In parts of Florida and Alabama, weathered oil has sat on beaches long enough for waves to pound it deep into the sand, leaving communities to wonder whether cleaning the buried oil is worth the trouble. “We’ve got pretty, white quartz beaches. We don’t want to take an excavator out there and destroy the beach because that might cause more harm,” said Leigh Anne Ryals, a civil engineer and director of emergency management in Baldwin County, Ala.

BP has said it will keep working on the cleanup as long as it takes. After months dealing with an often slow and frustrating response, Gulf Coast locals will believe that when they see it.

3. The Investigation

What went wrong on the Deepwater Horizon? The list of answers is too long list here. The latest revelation, in The New York Times on Thursday, reveals that workers for Transocean, owner of the Deepwater Horizon rig, raised safety concerns before the April 20 explosion. Worse, the rig’s blowout preventer—the undersea device that failed to seal the busted well—had not been fully inspected since 2000, the Times reported. The confidential company reports cited in that article will also likely be sought by federal investigators as they probe the disaster and decide whether to file criminal charges.
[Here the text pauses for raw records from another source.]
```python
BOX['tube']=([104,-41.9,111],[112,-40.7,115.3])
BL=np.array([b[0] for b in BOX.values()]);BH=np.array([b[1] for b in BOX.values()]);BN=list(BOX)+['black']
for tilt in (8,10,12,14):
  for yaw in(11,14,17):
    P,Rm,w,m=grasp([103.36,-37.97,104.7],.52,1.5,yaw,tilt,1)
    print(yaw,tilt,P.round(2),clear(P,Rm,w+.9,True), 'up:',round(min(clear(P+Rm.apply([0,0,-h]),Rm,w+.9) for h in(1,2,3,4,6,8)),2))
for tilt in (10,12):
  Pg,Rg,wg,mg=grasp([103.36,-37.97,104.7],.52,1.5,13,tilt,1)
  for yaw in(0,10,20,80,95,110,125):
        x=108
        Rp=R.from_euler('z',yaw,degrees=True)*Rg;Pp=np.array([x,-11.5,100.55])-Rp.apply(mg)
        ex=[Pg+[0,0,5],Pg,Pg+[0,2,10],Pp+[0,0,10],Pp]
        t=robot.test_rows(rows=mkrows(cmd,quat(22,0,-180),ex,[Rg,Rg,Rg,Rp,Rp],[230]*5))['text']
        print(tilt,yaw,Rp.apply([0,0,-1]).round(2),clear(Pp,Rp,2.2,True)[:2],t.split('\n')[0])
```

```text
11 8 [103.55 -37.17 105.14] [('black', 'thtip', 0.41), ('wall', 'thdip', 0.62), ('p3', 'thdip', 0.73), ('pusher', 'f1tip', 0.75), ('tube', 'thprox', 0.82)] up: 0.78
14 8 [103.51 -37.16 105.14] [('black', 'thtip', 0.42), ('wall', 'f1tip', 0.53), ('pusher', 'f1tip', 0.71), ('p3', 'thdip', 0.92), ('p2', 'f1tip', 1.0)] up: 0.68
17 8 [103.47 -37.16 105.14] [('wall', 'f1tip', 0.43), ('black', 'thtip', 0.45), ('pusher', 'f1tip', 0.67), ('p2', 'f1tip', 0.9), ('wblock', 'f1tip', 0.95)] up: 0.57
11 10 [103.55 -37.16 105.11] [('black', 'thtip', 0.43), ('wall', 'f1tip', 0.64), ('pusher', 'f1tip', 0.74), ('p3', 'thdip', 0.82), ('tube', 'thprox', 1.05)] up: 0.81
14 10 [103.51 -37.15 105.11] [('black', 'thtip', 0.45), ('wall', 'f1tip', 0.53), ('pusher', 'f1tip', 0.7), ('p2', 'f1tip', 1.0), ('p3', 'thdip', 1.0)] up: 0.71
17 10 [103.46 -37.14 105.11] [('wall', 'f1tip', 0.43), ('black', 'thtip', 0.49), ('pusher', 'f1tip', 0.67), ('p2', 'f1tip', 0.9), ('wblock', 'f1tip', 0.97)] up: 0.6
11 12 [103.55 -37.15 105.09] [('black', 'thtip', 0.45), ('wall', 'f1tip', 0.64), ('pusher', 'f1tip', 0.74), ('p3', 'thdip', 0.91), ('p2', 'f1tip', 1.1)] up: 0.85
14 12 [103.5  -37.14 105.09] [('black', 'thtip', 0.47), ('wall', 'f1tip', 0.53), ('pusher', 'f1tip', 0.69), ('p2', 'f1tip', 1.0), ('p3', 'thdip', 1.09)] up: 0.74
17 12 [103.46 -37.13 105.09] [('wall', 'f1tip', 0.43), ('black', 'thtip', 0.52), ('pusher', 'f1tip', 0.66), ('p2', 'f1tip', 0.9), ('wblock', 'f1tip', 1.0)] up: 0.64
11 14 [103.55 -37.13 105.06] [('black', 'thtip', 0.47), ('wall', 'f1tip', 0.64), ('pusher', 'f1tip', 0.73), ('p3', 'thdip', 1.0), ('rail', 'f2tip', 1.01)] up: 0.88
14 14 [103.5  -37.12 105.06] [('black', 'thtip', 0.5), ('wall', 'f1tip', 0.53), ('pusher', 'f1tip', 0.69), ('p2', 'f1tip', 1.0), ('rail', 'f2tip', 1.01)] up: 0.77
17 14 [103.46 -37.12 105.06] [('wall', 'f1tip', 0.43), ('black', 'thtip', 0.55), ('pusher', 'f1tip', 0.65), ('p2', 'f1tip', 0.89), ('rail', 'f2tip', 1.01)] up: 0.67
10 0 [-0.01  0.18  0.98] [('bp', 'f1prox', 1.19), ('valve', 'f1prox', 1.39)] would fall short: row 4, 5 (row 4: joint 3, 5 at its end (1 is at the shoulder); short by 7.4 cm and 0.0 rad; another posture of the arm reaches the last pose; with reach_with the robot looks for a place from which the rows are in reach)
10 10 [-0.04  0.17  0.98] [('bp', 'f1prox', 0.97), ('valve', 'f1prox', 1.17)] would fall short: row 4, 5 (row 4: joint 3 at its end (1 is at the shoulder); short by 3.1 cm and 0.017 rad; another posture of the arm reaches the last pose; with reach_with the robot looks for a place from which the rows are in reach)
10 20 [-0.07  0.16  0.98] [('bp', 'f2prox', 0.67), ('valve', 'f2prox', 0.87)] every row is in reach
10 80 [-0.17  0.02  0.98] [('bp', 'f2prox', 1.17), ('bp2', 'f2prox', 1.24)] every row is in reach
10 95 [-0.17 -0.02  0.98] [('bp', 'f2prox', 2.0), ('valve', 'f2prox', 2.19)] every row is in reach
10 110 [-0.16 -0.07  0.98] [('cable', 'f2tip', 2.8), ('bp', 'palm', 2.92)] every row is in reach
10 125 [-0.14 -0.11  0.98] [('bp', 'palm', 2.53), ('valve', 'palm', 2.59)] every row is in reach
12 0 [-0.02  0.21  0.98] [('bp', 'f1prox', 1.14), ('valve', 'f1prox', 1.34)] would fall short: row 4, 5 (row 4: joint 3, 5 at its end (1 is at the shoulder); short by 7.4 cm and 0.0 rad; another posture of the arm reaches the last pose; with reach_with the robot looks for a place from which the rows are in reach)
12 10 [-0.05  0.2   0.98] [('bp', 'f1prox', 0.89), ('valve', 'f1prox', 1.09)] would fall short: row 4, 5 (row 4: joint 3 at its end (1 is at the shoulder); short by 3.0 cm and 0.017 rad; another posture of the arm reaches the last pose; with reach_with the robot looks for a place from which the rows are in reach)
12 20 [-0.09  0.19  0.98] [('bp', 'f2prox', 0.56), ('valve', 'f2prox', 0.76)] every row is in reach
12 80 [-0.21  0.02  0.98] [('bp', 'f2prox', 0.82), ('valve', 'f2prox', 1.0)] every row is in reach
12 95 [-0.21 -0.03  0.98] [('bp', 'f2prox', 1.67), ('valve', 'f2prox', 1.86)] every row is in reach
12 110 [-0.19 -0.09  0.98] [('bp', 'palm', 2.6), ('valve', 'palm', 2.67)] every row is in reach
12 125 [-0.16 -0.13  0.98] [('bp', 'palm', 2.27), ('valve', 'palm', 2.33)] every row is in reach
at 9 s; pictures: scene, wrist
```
The results of the investigation will have huge implications for the deepwater oil-drilling industry, which is already stepping up congressional lobbying on a range of issues, from new safety regulations to changes regarding the way companies and the federal government respond to spills.

4. The Claims

Kenneth Feinberg, the claims czar chosen by the Obama administration and BP to dole out $20 billion or more in reparations, is touring the gulf region urging victims of the disaster to apply for compensation. Nothing is binding, Feinberg says, until the claimant accepts a check. “I’ll be more generous than any court,” he adds.

What remains unclear is what makes a legitimate claim. One clear signal is that documentation will be king. A beachfront hotel will have to prove it lost business with papers showing a year-on-year decline in sales. Fishermen without tax returns, pay stubs, or other records of their usually cash business will have a harder time getting reimbursement. Municipalities are documenting their lost tax revenues. Some claims will be tougher than others: the St. Joe Company, a massive real-estate owner in northwest Florida, has lost about $1 billion of its market value since the April 20 explosion. If the company sought compensation, would BP be liable? For now, Feinberg says he wants a picture of the “universe” of claims before he definitively answers those questions. So far, BP has reportedly paid less than half the claims filed, doling out about $168 million.

5. The Weather

The worst fear of many watching the spill has been a severe storm that shuts down efforts to kill the gusher and sends surging, oil-contaminated water to parts of the shoreline it might not have otherwise reached. Even the threat of weather forces the hand of responders: already this week in Florida and Alabama, officials have watched Unified Command take back thousands of feet of boom (the floating material used to contain oil) for fear that surging waves might tangle the boom or rip it from its anchors and drag it along sensitive shoreline. Unified Command is planning to put the boom back, but Dino Vilani, Okaloosa County, Fla.’s emergency manager, can’t help but express the sort of skepticism many in the gulf are feeling these days. “I hope they don’t use the storm scenario as an exit strategy,” he said. “We’ll see what happens.”

Editor's Note: This story was updated on July 23, 2010.